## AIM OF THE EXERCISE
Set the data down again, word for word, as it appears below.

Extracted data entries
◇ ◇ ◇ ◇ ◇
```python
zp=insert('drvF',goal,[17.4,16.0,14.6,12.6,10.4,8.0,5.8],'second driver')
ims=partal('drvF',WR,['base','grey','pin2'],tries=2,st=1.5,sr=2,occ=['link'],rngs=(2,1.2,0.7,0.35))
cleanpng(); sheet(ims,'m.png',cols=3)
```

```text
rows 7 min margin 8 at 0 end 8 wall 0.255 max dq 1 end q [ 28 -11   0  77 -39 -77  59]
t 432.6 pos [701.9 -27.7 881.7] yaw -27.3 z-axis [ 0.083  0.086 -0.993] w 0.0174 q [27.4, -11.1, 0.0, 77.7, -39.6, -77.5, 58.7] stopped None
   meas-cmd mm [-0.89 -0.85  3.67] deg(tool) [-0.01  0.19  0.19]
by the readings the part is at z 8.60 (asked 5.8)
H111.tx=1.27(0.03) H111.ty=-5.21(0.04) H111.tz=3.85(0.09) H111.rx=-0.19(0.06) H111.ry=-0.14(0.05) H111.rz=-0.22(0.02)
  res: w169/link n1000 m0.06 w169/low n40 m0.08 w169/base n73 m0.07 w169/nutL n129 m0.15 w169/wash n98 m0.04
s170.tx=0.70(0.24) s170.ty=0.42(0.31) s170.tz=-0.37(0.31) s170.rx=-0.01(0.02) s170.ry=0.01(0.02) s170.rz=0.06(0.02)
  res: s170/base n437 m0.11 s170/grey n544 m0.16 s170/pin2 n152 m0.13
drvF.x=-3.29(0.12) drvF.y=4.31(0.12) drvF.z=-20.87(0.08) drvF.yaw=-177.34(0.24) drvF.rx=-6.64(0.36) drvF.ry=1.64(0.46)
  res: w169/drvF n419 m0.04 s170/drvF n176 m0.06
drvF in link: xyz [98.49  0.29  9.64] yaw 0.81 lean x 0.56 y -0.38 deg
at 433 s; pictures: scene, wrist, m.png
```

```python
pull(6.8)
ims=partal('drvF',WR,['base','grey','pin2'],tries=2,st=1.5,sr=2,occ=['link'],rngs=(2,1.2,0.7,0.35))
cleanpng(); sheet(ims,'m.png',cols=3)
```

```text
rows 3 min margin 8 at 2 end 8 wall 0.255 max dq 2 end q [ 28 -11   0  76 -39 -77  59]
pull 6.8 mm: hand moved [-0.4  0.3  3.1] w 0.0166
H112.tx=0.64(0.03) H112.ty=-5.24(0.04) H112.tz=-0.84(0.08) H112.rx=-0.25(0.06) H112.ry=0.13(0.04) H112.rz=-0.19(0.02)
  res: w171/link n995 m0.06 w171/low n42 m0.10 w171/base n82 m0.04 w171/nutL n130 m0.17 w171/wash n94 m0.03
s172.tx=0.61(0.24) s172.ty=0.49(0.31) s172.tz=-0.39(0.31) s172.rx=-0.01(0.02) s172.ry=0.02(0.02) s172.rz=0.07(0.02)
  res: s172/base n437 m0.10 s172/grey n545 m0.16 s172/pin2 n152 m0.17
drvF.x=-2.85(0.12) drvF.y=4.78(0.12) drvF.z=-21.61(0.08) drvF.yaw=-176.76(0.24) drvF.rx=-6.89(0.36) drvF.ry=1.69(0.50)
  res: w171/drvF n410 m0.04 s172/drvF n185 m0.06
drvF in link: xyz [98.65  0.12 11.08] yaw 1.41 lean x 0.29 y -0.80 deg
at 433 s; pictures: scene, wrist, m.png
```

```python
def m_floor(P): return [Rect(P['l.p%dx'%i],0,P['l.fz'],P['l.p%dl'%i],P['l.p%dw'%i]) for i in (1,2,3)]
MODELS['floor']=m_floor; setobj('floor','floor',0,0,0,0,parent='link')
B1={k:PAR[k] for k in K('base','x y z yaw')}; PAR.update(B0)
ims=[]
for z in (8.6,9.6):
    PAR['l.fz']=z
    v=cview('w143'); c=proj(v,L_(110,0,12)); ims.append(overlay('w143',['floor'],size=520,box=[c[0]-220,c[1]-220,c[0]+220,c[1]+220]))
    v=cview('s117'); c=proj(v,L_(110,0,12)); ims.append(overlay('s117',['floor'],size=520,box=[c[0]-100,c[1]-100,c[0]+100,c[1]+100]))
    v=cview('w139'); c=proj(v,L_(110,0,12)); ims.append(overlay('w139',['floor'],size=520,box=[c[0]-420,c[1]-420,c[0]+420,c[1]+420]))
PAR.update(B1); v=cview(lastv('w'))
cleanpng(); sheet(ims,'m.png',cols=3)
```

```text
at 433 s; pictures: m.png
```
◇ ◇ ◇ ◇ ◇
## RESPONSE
```python
zp=insert('drvF',goal,[17.4,16.0,14.6,12.6,10.4,8.0,5.8],'second driver')
ims=partal('drvF',WR,['base','grey','pin2'],tries=2,st=1.5,sr=2,occ=['link'],rngs=(2,1.2,0.7,0.35))
cleanpng(); sheet(ims,'m.png',cols=3)
```

```text
rows 7 min margin 8 at 0 end 8 wall 0.255 max dq 1 end q [ 28 -11   0  77 -39 -77  59]
t 432.6 pos [701.9 -27.7 881.7] yaw -27.3 z-axis [ 0.083  0.086 -0.993] w 0.0174 q [27.4, -11.1, 0.0, 77.7, -39.6, -77.5, 58.7] stopped None
   meas-cmd mm [-0.89 -0.85  3.67] deg(tool) [-0.01  0.19  0.19]
by the readings the part is at z 8.60 (asked 5.8)
H111.tx=1.27(0.03) H111.ty=-5.21(0.04) H111.tz=3.85(0.09) H111.rx=-0.19(0.06) H111.ry=-0.14(0.05) H111.rz=-0.22(0.02)
  res: w169/link n1000 m0.06 w169/low n40 m0.08 w169/base n73 m0.07 w169/nutL n129 m0.15 w169/wash n98 m0.04
s170.tx=0.70(0.24) s170.ty=0.42(0.31) s170.tz=-0.37(0.31) s170.rx=-0.01(0.02) s170.ry=0.01(0.02) s170.rz=0.06(0.02)
  res: s170/base n437 m0.11 s170/grey n544 m0.16 s170/pin2 n152 m0.13
drvF.x=-3.29(0.12) drvF.y=4.31(0.12) drvF.z=-20.87(0.08) drvF.yaw=-177.34(0.24) drvF.rx=-6.64(0.36) drvF.ry=1.64(0.46)
  res: w169/drvF n419 m0.04 s170/drvF n176 m0.06
drvF in link: xyz [98.49  0.29  9.64] yaw 0.81 lean x 0.56 y -0.38 deg
at 433 s; pictures: scene, wrist, m.png
```

```python
pull(6.8)
ims=partal('drvF',WR,['base','grey','pin2'],tries=2,st=1.5,sr=2,occ=['link'],rngs=(2,1.2,0.7,0.35))
cleanpng(); sheet(ims,'m.png',cols=3)
```

```text
rows 3 min margin 8 at 2 end 8 wall 0.255 max dq 2 end q [ 28 -11   0  76 -39 -77  59]
pull 6.8 mm: hand moved [-0.4  0.3  3.1] w 0.0166
H112.tx=0.64(0.03) H112.ty=-5.24(0.04) H112.tz=-0.84(0.08) H112.rx=-0.25(0.06) H112.ry=0.13(0.04) H112.rz=-0.19(0.02)
  res: w171/link n995 m0.06 w171/low n42 m0.10 w171/base n82 m0.04 w171/nutL n130 m0.17 w171/wash n94 m0.03
s172.tx=0.61(0.24) s172.ty=0.49(0.31) s172.tz=-0.39(0.31) s172.rx=-0.01(0.02) s172.ry=0.02(0.02) s172.rz=0.07(0.02)
  res: s172/base n437 m0.10 s172/grey n545 m0.16 s172/pin2 n152 m0.17
drvF.x=-2.85(0.12) drvF.y=4.78(0.12) drvF.z=-21.61(0.08) drvF.yaw=-176.76(0.24) drvF.rx=-6.89(0.36) drvF.ry=1.69(0.50)
  res: w171/drvF n410 m0.04 s172/drvF n185 m0.06
drvF in link: xyz [98.65  0.12 11.08] yaw 1.41 lean x 0.29 y -0.80 deg
at 433 s; pictures: scene, wrist, m.png
```

```python
def m_floor(P): return [Rect(P['l.p%dx'%i],0,P['l.fz'],P['l.p%dl'%i],P['l.p%dw'%i]) for i in (1,2,3)]
MODELS['floor']=m_floor; setobj('floor','floor',0,0,0,0,parent='link')
B1={k:PAR[k] for k in K('base','x y z yaw')}; PAR.update(B0)
ims=[]
for z in (8.6,9.6):
    PAR['l.fz']=z
    v=cview('w143'); c=proj(v,L_(110,0,12)); ims.append(overlay('w143',['floor'],size=520,box=[c[0]-220,c[1]-220,c[0]+220,c[1]+220]))
    v=cview('s117'); c=proj(v,L_(110,0,12)); ims.append(overlay('s117',['floor'],size=520,box=[c[0]-100,c[1]-100,c[0]+100,c[1]+100]))
    v=cview('w139'); c=proj(v,L_(110,0,12)); ims.append(overlay('w139',['floor'],size=520,box=[c[0]-420,c[1]-420,c[0]+420,c[1]+420]))
PAR.update(B1); v=cview(lastv('w'))
cleanpng(); sheet(ims,'m.png',cols=3)
```

```text
at 433 s; pictures: m.png
```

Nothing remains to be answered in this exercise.